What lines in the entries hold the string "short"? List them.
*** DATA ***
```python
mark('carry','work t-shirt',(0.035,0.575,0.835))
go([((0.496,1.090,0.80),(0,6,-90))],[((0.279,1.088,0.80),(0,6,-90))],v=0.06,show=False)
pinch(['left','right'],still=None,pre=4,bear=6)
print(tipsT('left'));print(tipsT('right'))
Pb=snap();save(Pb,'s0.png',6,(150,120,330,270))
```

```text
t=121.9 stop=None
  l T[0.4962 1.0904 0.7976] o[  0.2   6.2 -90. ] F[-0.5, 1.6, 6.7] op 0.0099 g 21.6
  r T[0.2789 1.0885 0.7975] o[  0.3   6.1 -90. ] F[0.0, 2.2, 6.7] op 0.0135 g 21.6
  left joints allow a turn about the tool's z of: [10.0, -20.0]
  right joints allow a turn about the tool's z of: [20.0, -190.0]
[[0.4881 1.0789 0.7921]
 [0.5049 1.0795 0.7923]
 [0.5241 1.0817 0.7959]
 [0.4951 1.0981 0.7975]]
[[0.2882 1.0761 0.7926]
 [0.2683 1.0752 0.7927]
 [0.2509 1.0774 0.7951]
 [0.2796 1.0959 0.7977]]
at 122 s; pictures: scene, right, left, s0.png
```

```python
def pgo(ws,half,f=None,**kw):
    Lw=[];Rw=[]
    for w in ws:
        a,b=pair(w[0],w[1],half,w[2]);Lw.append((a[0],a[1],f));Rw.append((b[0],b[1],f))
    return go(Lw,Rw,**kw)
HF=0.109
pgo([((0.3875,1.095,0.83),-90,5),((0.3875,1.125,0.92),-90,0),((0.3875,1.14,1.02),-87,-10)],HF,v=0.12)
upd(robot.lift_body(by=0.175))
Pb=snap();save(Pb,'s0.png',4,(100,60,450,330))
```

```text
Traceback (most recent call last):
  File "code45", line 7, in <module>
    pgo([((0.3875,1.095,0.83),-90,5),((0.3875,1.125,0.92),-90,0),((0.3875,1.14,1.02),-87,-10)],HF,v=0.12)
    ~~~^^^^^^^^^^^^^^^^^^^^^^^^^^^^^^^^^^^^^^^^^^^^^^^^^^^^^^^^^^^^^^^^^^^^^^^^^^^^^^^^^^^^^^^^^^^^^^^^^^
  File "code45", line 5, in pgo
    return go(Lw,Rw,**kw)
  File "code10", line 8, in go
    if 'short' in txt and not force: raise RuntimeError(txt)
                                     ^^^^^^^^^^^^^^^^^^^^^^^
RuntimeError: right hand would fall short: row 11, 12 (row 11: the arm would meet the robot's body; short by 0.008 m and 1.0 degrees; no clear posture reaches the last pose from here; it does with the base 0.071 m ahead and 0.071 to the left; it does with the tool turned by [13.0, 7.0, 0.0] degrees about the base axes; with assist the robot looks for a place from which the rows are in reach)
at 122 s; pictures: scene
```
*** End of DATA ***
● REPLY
    if 'short' in txt and not force: raise RuntimeError(txt)
RuntimeError: right hand would fall short: row 11, 12 (row 11: the arm would meet the robot's body; short by 0.008 m and 1.0 degrees; no clear posture reaches the last pose from here; it does with the base 0.071 m ahead and 0.071 to the left; it does with the tool turned by [13.0, 7.0, 0.0] degrees about the base axes; with assist the robot looks for a place from which the rows are in reach)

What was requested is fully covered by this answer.